Cote d'Ivoire, Mali, Centrafrique, voici quelques pays où la France est intervenue militairement ces dernières années. Depuis la décolonisation, la France n'a eu de cesse d'intervenir sur le continent africain, à tel point qu'on ne parlait plus d'#Afrique Française, mais de "Françafrique".

Tous les présidents, de De Gaulle à Hollande, aucun n'a su rompre avec la politique africaine de son prédécesseur. Chaque président de la République a dû intervenir militairement et venir en aide à un État central défaillant, souvent corrompu au profit d'une caste, et méprisant le peuple.

Le rapport de la Commission des affaires de l'Assemblée Nationale ne fait que confirmer cette impression. Malgré d'énormes subventions, certains pays ne sont toujours pas devenus des démocraties à part entière.

Prenons l'exemple du Mali, malgré des millions injectés, l'armée française a dû venir au secours d'un État qui s'est effondré en moins de quinze jours. Mais où est donc passé tout cet argent ? Pourquoi n'a-t-il pas été investi dans la construction d'un État central fort et protecteur ? Le peuple malien, l'État français, et tous les citoyens africains ont le droit de savoir.

Pour un changement radical de la politique africaine

Cela fait maintenant plus de cinquante ans que les anciennes colonies africaines sont indépendantes (1960 pour la plupart et 1962 pour l'Algérie). Dans chacun de ces pays, des millions ont été versés, et malgré quelques réussites, la France doit encore et toujours intervenir sur le sol africain.

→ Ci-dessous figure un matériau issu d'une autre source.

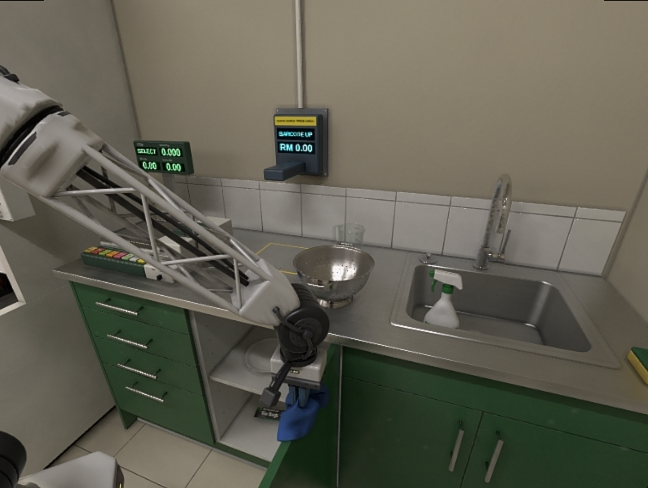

Certes, nous avons une part de responsabilité, en tant que Français, dans ce qui a pu arriver sur le continent africain. Nous devons reconnaître notre responsabilité, et nous excuser pour ce que l'État français a pu faire subir.

Mais la France doit aussi arrêter d'être le gendarme de l'Afrique et de ses conflits. Certains dirigeants africains doivent honorer leurs fonctions, développer un sens de l'État et une administration, et faire honneur aux peuples qu'ils dirigent.

Car toutes ces interventions coûtent cher à la France, et nous ne pourrons continuer à financer tous ces déplacements de troupes éternellement.

D'autant plus que les états africains sont capables d'entretenir la sécurité sur leur territoire. L'alliance du Soudan, du Cameroun, du Niger, et du Nigeria dans la lutte contre Boko Haram en est le parfait exemple.